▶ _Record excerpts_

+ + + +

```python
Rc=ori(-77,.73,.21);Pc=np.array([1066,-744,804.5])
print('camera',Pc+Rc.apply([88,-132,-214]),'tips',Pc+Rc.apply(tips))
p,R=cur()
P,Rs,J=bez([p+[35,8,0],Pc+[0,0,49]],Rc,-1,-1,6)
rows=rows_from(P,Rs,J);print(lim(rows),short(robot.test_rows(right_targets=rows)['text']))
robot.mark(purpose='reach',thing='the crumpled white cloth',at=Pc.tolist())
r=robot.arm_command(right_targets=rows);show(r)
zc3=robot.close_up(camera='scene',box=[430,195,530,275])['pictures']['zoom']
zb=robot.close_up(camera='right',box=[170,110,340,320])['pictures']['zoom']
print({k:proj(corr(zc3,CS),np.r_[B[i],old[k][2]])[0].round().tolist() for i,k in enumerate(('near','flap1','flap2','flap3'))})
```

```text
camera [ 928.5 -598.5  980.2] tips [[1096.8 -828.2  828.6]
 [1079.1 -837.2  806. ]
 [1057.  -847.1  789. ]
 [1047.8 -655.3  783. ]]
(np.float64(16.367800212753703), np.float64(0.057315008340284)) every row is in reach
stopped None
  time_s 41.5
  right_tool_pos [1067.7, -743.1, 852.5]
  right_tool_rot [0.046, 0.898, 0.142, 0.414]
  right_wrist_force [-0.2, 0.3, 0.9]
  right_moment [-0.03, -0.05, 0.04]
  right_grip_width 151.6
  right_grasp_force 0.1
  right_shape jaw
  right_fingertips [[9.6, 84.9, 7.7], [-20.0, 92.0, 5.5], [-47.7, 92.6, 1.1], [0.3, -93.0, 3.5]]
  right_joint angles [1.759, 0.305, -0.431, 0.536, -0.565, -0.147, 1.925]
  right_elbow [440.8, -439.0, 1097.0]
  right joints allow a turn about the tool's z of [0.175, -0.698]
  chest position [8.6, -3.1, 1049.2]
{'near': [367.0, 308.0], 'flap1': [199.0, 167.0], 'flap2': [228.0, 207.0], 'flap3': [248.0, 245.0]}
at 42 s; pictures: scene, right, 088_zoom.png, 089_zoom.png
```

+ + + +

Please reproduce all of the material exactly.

```python
Rc=ori(-77,.73,.21);Pc=np.array([1066,-744,804.5])
print('camera',Pc+Rc.apply([88,-132,-214]),'tips',Pc+Rc.apply(tips))
p,R=cur()
P,Rs,J=bez([p+[35,8,0],Pc+[0,0,49]],Rc,-1,-1,6)
rows=rows_from(P,Rs,J);print(lim(rows),short(robot.test_rows(right_targets=rows)['text']))
robot.mark(purpose='reach',thing='the crumpled white cloth',at=Pc.tolist())
r=robot.arm_command(right_targets=rows);show(r)
zc3=robot.close_up(camera='scene',box=[430,195,530,275])['pictures']['zoom']
zb=robot.close_up(camera='right',box=[170,110,340,320])['pictures']['zoom']
print({k:proj(corr(zc3,CS),np.r_[B[i],old[k][2]])[0].round().tolist() for i,k in enumerate(('near','flap1','flap2','flap3'))})
```

```text
camera [ 928.5 -598.5  980.2] tips [[1096.8 -828.2  828.6]
 [1079.1 -837.2  806. ]
 [1057.  -847.1  789. ]
 [1047.8 -655.3  783. ]]
(np.float64(16.367800212753703), np.float64(0.057315008340284)) every row is in reach
stopped None
  time_s 41.5
  right_tool_pos [1067.7, -743.1, 852.5]
  right_tool_rot [0.046, 0.898, 0.142, 0.414]
  right_wrist_force [-0.2, 0.3, 0.9]
  right_moment [-0.03, -0.05, 0.04]
  right_grip_width 151.6
  right_grasp_force 0.1
  right_shape jaw
  right_fingertips [[9.6, 84.9, 7.7], [-20.0, 92.0, 5.5], [-47.7, 92.6, 1.1], [0.3, -93.0, 3.5]]
  right_joint angles [1.759, 0.305, -0.431, 0.536, -0.565, -0.147, 1.925]
  right_elbow [440.8, -439.0, 1097.0]
  right joints allow a turn about the tool's z of [0.175, -0.698]
  chest position [8.6, -3.1, 1049.2]
{'near': [367.0, 308.0], 'flap1': [199.0, 167.0], 'flap2': [228.0, 207.0], 'flap3': [248.0, 245.0]}
at 42 s; pictures: scene, right, 088_zoom.png, 089_zoom.png
```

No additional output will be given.